Chris Southworth, secretary general of the ICC United Kingdom, seconded Wilson’s call for a transformation in the way that trade finance is conducted. 

“We can fix the trade finance gap and scale solutions if we reform laws to handle trade documents in digital form, find smarter ways of handling compliance bureaucracy, and establish a more proportionate regulatory regime for trade finance, which is low-to-zero risk, but is treated as high risk,Southworth told TFG.  

“Regulators and governments know this, and there is no reason why the trade finance gap is so large, since we know what the solutions are.  

“If governments are serious about driving the economic recovery and driving SME growth, then they must act to fix the market.”

The tightening of trade finance credit during the pandemic led to a downward spiral among smaller lenders, whereby access to trade finance was denied for SMEs outside of the lender’s most familiar sectors and territories (figure 3). 

Figure 3: Trade Finance Rejections (% of responses) – why proposals were rejected amongst SMEs

As Jolyon Ellwood-Russell, partner at British law firm Simmons & Simmons, told TFG: “There is no doubt that, despite the amount of liquidity in the world if we look at bid prices, the concept of disintermediation – whereby banks retrench to their home markets and primary customers – has only accelerated throughout COVID-19.” 

Against the backdrop of an alarming report for global trade finance, Ellwood-Russell said the ADB survey does at least offer one consolation, in that the trade finance gap opens up an opportunity for non-bank lenders, private credit, and other fintechs to lend to SMEs, given that such funding is short-term and self-liquidating.  

“This is a trend that is emerging. The natural progression of this trend is how these platforms scale. The solutions seem to be coming from the distribution programmes looking to connect SME trade assets to private debt, securitisation models, and indeed banks own balance sheet management,” said Ellwood-Russell.

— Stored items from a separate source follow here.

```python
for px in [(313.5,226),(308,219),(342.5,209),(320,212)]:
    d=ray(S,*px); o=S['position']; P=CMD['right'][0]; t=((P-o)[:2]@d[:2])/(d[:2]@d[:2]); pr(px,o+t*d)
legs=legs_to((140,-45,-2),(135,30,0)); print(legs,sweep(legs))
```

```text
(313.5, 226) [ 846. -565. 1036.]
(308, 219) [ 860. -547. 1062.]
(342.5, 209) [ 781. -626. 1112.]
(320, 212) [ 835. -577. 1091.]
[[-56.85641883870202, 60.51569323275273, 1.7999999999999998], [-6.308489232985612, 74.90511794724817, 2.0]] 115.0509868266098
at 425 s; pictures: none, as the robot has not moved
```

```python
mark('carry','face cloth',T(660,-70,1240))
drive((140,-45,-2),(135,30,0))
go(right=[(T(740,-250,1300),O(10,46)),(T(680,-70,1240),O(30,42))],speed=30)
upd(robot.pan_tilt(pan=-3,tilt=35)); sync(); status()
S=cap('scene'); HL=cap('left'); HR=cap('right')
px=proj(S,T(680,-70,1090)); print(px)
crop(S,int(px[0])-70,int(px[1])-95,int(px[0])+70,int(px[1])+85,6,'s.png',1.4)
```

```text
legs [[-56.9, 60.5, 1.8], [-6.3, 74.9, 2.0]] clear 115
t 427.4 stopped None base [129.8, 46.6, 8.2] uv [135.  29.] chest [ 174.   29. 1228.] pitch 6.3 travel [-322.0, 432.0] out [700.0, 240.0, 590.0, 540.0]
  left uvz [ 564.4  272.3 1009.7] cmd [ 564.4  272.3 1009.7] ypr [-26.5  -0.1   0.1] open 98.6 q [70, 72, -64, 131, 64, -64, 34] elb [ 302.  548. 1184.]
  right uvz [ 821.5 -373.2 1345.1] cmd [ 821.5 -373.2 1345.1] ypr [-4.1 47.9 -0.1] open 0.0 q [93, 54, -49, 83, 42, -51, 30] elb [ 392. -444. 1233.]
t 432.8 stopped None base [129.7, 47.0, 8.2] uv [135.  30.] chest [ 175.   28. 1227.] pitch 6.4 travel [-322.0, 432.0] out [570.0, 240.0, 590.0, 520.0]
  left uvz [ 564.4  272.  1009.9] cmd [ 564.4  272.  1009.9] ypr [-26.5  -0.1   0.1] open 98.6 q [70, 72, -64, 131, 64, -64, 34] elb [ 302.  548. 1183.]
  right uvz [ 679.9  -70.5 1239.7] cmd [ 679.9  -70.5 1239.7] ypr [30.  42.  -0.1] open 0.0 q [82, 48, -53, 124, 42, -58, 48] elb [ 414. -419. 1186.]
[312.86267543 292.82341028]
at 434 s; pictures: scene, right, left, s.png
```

As some lenders continue to retrench from the market, ECA’s are also looking to fill the gap for SMEs. Carl Williamson, Head of Trade Finance at UK Export Finance told TFG: “SMEs have faced major liquidity challenges during the pandemic but international markets remain open for businesses. ECA backed finance is key to bridging the trade finance gap as some lenders retreat from riskier markets.

“Trade credit insurance and bond support are also in high demand as exporters want to secure and fulfil existing contracts. We will continue to work with lenders and brokers to ensure capital continues to flow as the UK recovers from the pandemic.”

Alexander Malaket, President at OPUS Advisory Services International Inc. added: “The latest survey results are sobering, given that trade and SMEs will both be critical to global economic recovery post-Covid. This is a clear call to action for policymakers, practitioners, innovators and other stakeholders to redouble our efforts to narrow the trade finance gap. The inclusion imperative, underscored by increasing attention to sustainability and ESG in trade further highlights the role of multilaterals in addressing market gaps, including access to timely, affordable trade financing for SMEs and developing markets.”